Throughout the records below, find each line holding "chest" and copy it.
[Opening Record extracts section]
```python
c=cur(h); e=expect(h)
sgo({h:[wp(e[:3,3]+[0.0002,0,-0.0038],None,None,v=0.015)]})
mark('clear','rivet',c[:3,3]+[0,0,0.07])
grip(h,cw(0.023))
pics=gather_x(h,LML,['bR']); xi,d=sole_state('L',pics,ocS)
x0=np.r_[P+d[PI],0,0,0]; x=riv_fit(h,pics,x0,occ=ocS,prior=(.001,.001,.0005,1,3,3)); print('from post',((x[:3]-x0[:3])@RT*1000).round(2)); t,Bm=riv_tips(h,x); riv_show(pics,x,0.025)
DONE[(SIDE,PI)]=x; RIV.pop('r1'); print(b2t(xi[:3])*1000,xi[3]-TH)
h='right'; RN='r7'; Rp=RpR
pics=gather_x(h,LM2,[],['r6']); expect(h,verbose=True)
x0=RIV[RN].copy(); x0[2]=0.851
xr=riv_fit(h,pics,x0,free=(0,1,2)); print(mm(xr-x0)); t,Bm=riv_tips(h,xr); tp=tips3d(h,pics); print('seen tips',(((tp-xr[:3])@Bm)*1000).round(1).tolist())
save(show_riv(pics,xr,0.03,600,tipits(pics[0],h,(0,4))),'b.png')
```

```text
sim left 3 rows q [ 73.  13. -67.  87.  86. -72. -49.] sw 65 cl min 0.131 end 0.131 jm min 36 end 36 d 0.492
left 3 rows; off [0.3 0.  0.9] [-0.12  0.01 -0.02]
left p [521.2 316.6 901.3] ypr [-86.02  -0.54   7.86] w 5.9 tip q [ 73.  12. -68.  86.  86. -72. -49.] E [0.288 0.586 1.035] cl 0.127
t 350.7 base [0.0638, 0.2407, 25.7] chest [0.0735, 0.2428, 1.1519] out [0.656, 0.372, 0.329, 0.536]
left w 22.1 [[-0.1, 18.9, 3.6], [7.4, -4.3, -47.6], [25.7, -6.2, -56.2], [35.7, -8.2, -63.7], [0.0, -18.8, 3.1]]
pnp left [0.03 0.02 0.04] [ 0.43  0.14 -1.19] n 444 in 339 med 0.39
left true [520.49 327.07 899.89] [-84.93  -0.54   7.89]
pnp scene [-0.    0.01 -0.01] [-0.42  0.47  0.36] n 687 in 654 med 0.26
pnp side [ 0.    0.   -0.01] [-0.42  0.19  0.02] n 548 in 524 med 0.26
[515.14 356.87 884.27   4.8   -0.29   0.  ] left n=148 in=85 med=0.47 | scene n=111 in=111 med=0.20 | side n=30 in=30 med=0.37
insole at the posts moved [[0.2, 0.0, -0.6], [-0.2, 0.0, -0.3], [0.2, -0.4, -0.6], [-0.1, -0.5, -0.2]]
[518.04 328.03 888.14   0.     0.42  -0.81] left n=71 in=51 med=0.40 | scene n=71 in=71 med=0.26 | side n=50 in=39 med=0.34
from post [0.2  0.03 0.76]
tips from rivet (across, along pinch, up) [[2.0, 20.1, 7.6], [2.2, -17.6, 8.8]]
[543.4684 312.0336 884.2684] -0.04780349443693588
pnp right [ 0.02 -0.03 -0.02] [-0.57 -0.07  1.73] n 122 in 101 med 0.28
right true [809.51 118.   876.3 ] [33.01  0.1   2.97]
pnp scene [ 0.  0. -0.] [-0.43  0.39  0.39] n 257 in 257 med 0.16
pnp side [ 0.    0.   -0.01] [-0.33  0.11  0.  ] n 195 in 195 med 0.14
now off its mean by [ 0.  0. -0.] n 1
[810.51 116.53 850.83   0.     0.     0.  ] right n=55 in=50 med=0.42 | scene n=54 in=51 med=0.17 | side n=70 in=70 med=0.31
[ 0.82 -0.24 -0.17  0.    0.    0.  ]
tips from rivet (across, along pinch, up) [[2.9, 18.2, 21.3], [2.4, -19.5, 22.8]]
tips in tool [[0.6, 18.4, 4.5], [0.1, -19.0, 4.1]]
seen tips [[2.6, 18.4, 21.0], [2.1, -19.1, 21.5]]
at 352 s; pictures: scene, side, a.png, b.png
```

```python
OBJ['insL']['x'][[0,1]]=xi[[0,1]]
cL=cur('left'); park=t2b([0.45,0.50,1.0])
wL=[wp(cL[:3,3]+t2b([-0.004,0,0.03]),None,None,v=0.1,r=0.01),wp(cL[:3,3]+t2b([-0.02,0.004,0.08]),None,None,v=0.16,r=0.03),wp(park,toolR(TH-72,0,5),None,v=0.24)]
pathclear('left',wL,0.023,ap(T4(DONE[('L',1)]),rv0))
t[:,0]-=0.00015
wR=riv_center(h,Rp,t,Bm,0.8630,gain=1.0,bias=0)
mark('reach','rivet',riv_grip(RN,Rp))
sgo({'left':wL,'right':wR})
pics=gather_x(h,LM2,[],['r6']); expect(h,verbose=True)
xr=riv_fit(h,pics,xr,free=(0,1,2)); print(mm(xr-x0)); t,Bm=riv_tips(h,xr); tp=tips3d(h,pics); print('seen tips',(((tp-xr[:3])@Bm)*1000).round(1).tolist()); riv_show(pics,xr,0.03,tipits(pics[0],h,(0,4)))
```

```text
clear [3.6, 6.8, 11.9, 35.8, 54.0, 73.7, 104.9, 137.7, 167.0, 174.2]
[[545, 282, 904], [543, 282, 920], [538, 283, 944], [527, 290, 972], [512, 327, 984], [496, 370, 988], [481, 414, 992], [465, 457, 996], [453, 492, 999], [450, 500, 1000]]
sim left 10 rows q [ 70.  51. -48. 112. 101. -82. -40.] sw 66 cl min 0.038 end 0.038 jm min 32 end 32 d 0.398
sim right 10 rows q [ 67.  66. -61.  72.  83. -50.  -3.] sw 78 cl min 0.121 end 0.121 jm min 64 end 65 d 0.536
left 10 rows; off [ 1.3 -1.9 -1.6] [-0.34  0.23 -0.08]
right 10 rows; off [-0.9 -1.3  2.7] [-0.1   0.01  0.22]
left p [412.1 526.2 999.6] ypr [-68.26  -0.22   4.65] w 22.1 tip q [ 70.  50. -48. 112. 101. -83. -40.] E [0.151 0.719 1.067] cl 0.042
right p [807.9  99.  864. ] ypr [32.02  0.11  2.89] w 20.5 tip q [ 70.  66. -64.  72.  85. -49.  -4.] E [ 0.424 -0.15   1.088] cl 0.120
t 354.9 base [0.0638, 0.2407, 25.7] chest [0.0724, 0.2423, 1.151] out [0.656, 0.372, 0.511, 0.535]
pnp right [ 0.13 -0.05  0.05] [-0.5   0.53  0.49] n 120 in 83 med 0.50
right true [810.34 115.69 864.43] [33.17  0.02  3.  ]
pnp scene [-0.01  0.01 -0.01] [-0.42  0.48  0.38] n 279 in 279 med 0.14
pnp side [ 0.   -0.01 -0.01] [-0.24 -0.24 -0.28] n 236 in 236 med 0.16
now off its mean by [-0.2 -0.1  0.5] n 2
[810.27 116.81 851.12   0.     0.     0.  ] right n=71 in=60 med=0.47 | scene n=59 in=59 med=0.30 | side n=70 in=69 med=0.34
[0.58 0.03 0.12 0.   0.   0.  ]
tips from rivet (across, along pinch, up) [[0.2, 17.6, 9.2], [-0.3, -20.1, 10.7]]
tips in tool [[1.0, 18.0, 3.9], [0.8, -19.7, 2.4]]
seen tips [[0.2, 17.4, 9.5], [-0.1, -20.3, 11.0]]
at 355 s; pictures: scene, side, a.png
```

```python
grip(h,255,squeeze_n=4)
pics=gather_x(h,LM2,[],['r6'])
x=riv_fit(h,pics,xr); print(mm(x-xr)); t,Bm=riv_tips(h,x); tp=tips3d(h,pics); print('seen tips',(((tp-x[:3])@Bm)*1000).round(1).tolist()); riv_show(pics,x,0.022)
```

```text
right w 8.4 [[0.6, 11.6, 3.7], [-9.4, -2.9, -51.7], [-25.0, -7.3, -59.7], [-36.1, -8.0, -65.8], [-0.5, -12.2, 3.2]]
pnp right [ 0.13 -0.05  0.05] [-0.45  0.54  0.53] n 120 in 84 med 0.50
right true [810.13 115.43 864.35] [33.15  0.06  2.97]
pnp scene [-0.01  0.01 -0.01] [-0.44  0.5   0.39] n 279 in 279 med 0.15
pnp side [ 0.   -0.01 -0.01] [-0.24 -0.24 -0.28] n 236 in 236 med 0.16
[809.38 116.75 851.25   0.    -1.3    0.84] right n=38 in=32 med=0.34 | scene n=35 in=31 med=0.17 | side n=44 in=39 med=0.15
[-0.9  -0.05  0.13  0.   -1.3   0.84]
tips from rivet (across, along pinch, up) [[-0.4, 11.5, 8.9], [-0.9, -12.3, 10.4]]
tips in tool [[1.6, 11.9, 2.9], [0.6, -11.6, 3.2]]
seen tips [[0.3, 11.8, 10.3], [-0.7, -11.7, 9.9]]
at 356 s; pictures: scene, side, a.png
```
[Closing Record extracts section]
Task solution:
t 350.7 base [0.0638, 0.2407, 25.7] chest [0.0735, 0.2428, 1.1519] out [0.656, 0.372, 0.329, 0.536]
t 354.9 base [0.0638, 0.2407, 25.7] chest [0.0724, 0.2423, 1.151] out [0.656, 0.372, 0.511, 0.535]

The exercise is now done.